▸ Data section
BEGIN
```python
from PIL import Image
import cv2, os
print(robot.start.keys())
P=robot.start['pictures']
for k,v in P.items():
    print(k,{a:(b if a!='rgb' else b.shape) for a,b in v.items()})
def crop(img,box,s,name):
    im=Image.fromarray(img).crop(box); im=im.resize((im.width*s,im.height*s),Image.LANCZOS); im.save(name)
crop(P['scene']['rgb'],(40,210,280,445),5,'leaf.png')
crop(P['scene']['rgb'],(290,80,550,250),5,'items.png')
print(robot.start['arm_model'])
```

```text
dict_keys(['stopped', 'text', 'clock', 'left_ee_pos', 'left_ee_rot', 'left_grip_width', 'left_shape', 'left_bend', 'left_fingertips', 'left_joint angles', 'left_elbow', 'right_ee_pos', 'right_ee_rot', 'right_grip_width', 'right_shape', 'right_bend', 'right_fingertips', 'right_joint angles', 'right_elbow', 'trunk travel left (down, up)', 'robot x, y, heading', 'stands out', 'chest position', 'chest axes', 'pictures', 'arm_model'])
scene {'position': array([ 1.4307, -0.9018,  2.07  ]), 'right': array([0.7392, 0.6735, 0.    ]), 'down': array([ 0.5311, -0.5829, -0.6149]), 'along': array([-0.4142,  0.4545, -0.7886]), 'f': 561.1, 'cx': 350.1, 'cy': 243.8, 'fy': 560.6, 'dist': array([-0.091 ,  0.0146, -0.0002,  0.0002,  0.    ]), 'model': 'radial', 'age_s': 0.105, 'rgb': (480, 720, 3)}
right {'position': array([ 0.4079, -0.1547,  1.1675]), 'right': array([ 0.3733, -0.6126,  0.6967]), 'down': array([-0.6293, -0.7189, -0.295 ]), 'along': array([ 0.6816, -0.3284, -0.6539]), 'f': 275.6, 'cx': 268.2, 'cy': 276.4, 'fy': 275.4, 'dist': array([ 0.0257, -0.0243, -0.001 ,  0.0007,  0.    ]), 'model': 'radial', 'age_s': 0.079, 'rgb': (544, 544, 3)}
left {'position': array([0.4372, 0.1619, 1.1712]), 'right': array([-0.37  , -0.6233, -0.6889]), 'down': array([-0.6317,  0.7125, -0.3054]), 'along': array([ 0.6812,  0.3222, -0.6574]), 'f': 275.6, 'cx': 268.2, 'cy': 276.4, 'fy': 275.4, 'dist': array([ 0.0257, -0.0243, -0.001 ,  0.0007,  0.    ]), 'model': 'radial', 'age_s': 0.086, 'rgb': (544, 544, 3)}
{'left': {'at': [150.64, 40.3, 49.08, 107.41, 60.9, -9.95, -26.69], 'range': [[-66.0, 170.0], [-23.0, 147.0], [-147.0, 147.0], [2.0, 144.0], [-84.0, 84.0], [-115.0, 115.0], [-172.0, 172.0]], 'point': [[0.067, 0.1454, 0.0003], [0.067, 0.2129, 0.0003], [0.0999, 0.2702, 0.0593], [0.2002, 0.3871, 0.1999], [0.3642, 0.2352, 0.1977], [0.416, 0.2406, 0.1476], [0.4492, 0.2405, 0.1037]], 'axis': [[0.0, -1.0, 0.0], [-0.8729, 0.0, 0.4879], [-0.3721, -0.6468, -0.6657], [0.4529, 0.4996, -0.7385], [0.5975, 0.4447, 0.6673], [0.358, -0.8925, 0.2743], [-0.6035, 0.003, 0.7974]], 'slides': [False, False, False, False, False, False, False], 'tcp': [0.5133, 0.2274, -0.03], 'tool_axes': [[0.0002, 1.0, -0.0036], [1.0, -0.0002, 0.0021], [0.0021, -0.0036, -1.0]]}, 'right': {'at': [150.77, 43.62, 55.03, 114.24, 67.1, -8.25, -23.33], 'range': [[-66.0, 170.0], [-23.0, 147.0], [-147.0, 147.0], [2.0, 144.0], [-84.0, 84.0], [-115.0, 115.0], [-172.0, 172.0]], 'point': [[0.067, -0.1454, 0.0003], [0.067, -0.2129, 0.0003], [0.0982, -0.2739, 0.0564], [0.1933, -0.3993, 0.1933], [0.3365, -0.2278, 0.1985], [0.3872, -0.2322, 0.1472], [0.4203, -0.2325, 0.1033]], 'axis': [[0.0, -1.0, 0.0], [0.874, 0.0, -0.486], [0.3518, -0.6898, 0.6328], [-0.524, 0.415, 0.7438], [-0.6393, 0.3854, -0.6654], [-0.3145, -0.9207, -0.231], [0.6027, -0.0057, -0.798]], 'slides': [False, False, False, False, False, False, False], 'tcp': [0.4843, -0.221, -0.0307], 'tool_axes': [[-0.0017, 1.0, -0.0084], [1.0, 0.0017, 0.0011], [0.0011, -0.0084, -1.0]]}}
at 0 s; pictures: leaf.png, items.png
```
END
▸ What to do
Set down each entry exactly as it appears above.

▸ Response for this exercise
```python
from PIL import Image
import cv2, os
print(robot.start.keys())
P=robot.start['pictures']
for k,v in P.items():
    print(k,{a:(b if a!='rgb' else b.shape) for a,b in v.items()})
def crop(img,box,s,name):
    im=Image.fromarray(img).crop(box); im=im.resize((im.width*s,im.height*s),Image.LANCZOS); im.save(name)
crop(P['scene']['rgb'],(40,210,280,445),5,'leaf.png')
crop(P['scene']['rgb'],(290,80,550,250),5,'items.png')
print(robot.start['arm_model'])
```

```text
dict_keys(['stopped', 'text', 'clock', 'left_ee_pos', 'left_ee_rot', 'left_grip_width', 'left_shape', 'left_bend', 'left_fingertips', 'left_joint angles', 'left_elbow', 'right_ee_pos', 'right_ee_rot', 'right_grip_width', 'right_shape', 'right_bend', 'right_fingertips', 'right_joint angles', 'right_elbow', 'trunk travel left (down, up)', 'robot x, y, heading', 'stands out', 'chest position', 'chest axes', 'pictures', 'arm_model'])
scene {'position': array([ 1.4307, -0.9018,  2.07  ]), 'right': array([0.7392, 0.6735, 0.    ]), 'down': array([ 0.5311, -0.5829, -0.6149]), 'along': array([-0.4142,  0.4545, -0.7886]), 'f': 561.1, 'cx': 350.1, 'cy': 243.8, 'fy': 560.6, 'dist': array([-0.091 ,  0.0146, -0.0002,  0.0002,  0.    ]), 'model': 'radial', 'age_s': 0.105, 'rgb': (480, 720, 3)}
right {'position': array([ 0.4079, -0.1547,  1.1675]), 'right': array([ 0.3733, -0.6126,  0.6967]), 'down': array([-0.6293, -0.7189, -0.295 ]), 'along': array([ 0.6816, -0.3284, -0.6539]), 'f': 275.6, 'cx': 268.2, 'cy': 276.4, 'fy': 275.4, 'dist': array([ 0.0257, -0.0243, -0.001 ,  0.0007,  0.    ]), 'model': 'radial', 'age_s': 0.079, 'rgb': (544, 544, 3)}
left {'position': array([0.4372, 0.1619, 1.1712]), 'right': array([-0.37  , -0.6233, -0.6889]), 'down': array([-0.6317,  0.7125, -0.3054]), 'along': array([ 0.6812,  0.3222, -0.6574]), 'f': 275.6, 'cx': 268.2, 'cy': 276.4, 'fy': 275.4, 'dist': array([ 0.0257, -0.0243, -0.001 ,  0.0007,  0.    ]), 'model': 'radial', 'age_s': 0.086, 'rgb': (544, 544, 3)}
{'left': {'at': [150.64, 40.3, 49.08, 107.41, 60.9, -9.95, -26.69], 'range': [[-66.0, 170.0], [-23.0, 147.0], [-147.0, 147.0], [2.0, 144.0], [-84.0, 84.0], [-115.0, 115.0], [-172.0, 172.0]], 'point': [[0.067, 0.1454, 0.0003], [0.067, 0.2129, 0.0003], [0.0999, 0.2702, 0.0593], [0.2002, 0.3871, 0.1999], [0.3642, 0.2352, 0.1977], [0.416, 0.2406, 0.1476], [0.4492, 0.2405, 0.1037]], 'axis': [[0.0, -1.0, 0.0], [-0.8729, 0.0, 0.4879], [-0.3721, -0.6468, -0.6657], [0.4529, 0.4996, -0.7385], [0.5975, 0.4447, 0.6673], [0.358, -0.8925, 0.2743], [-0.6035, 0.003, 0.7974]], 'slides': [False, False, False, False, False, False, False], 'tcp': [0.5133, 0.2274, -0.03], 'tool_axes': [[0.0002, 1.0, -0.0036], [1.0, -0.0002, 0.0021], [0.0021, -0.0036, -1.0]]}, 'right': {'at': [150.77, 43.62, 55.03, 114.24, 67.1, -8.25, -23.33], 'range': [[-66.0, 170.0], [-23.0, 147.0], [-147.0, 147.0], [2.0, 144.0], [-84.0, 84.0], [-115.0, 115.0], [-172.0, 172.0]], 'point': [[0.067, -0.1454, 0.0003], [0.067, -0.2129, 0.0003], [0.0982, -0.2739, 0.0564], [0.1933, -0.3993, 0.1933], [0.3365, -0.2278, 0.1985], [0.3872, -0.2322, 0.1472], [0.4203, -0.2325, 0.1033]], 'axis': [[0.0, -1.0, 0.0], [0.874, 0.0, -0.486], [0.3518, -0.6898, 0.6328], [-0.524, 0.415, 0.7438], [-0.6393, 0.3854, -0.6654], [-0.3145, -0.9207, -0.231], [0.6027, -0.0057, -0.798]], 'slides': [False, False, False, False, False, False, False], 'tcp': [0.4843, -0.221, -0.0307], 'tool_axes': [[-0.0017, 1.0, -0.0084], [1.0, 0.0017, 0.0011], [0.0011, -0.0084, -1.0]]}}
at 0 s; pictures: leaf.png, items.png
```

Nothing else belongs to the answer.